Saturday, February 15, 2014

Next, and Pretty Darn Good

When I moved to Hampden to look after my mother this was the view from my house.  It's the farm where for so many years we all spent so much time together.  My mother and father, Faith and Ray, Phil and me, and Carrie and Jesse.  Before she died, my grandmother was often there, too....and on holidays, Mike, Fran, and Amber.  What a different life.  People started to die, starting with my grandmother, then Ray, then my father, then Faith.  Our happy family (or what we thought was happy) fell apart little by little.  There is a time in life when what has always been erodes.  A new way of being has to be created.

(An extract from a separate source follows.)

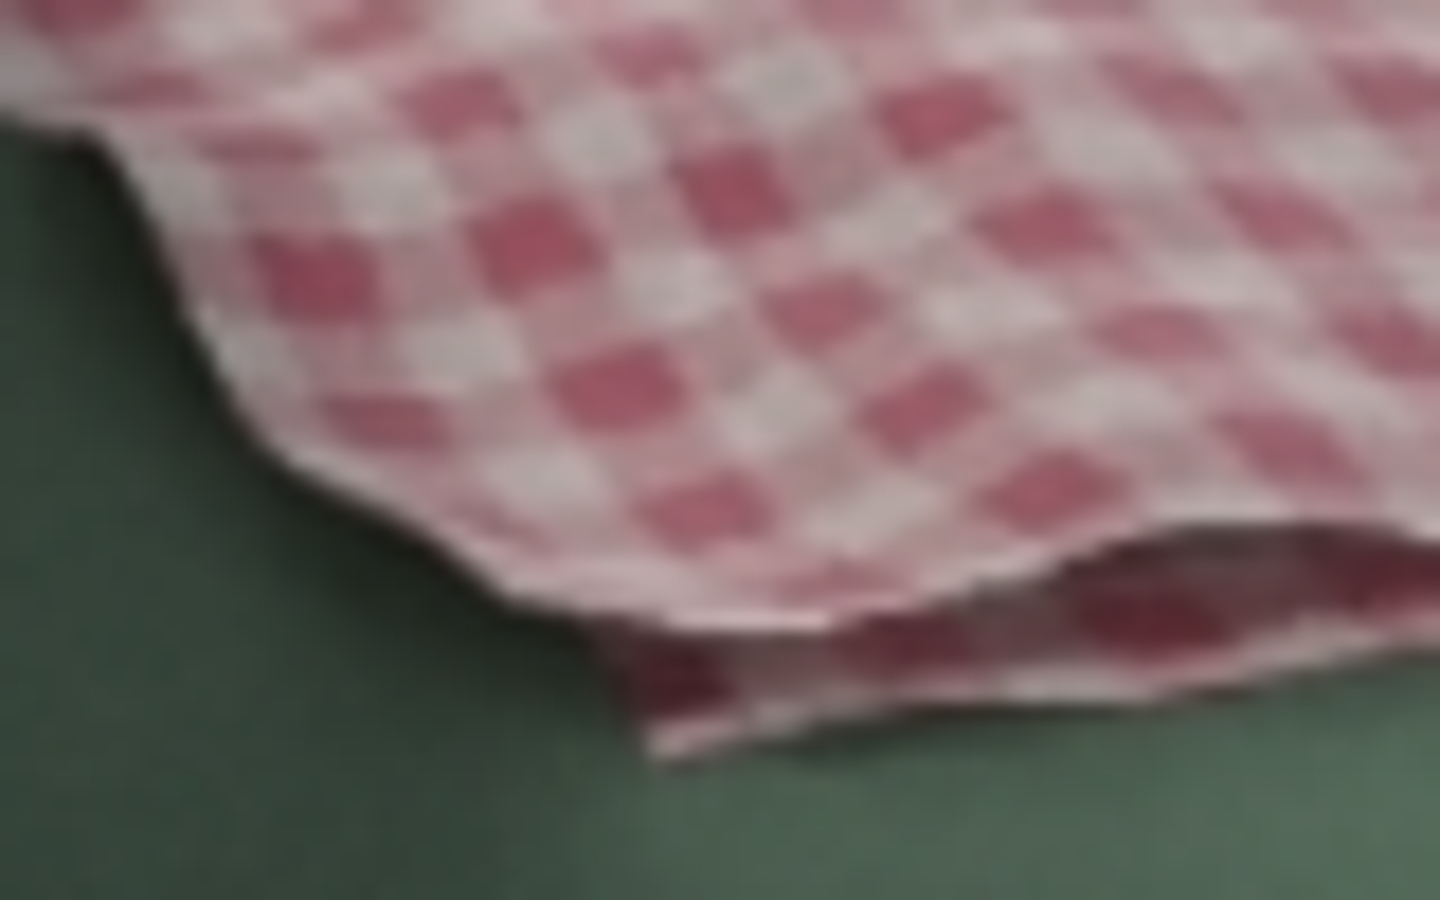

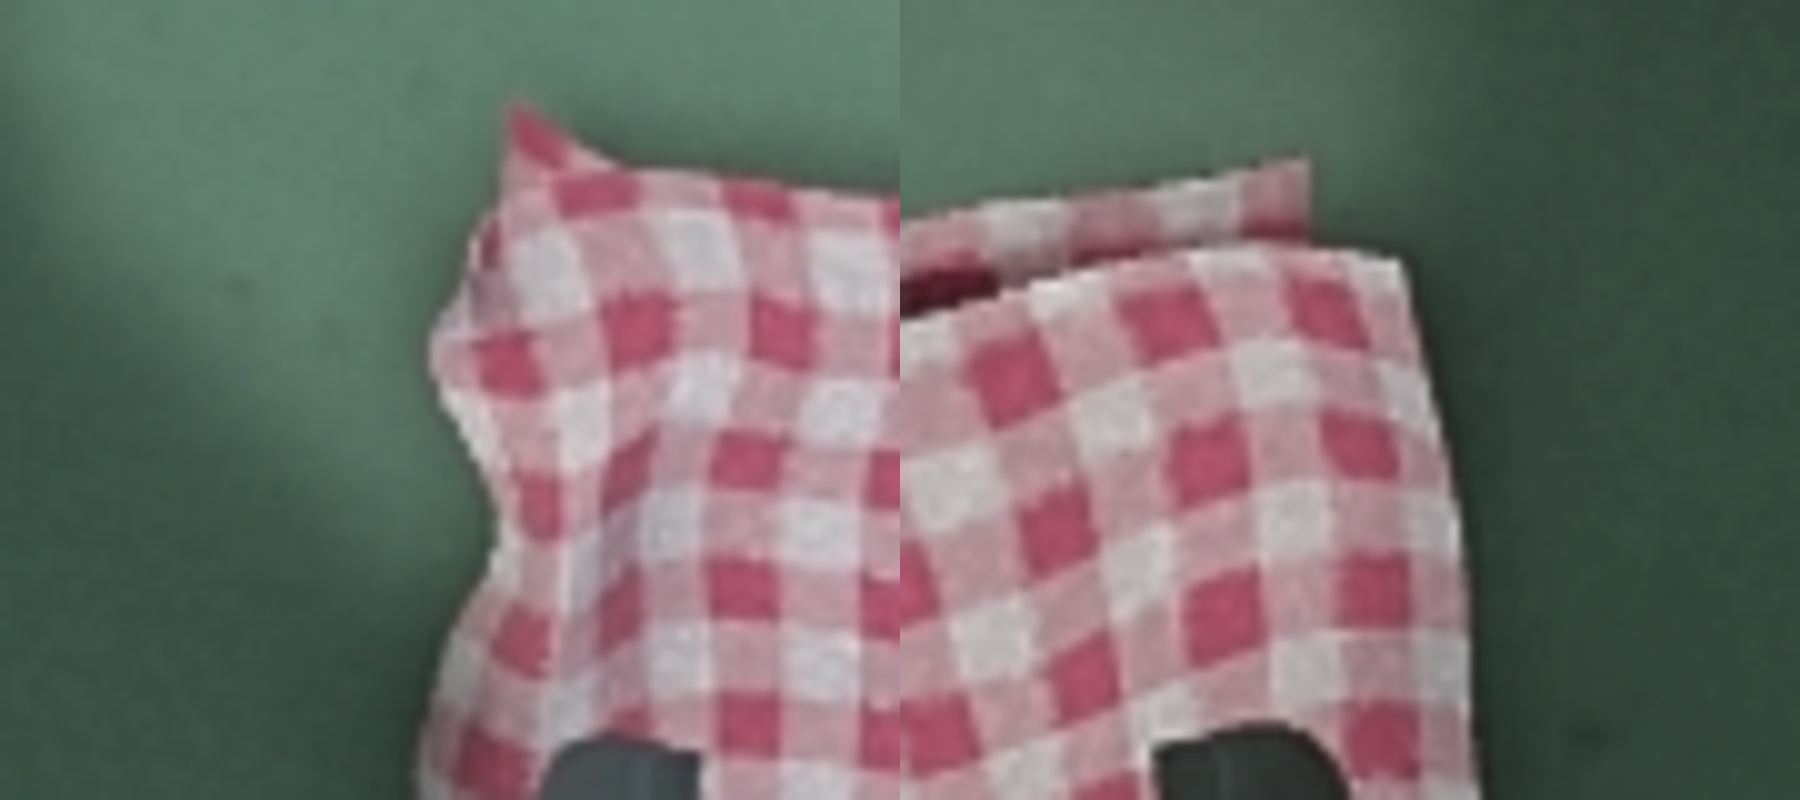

Well, the time I spent in Hampden was, I hope, the worst time of my life.  Only my recent law suit over alimony can compare, though it is certainly a distant second.  So this subject evokes both good and bad, resulting in a stalemate, I guess.  Now it is watercolor on paper.  My attention is on color and value as I work on it.  Can I create a cloudy sky?  Rocks?  Bare trees? Architecture?  No, of course not, but can I arrange paint on a piece of paper so that it makes one think of those things? Yes, but it will be a cloudy sky in someone else's life, a farm where somebody else visited or lived, was happy or sad.

It's interesting that people expect an artist to communicate with them.  Many times even the artist thinks he or she (ooohh, that's hard on my learned version of the English language) is communicating, or even enlightening the viewer.  All anybody can do is look in a mirror.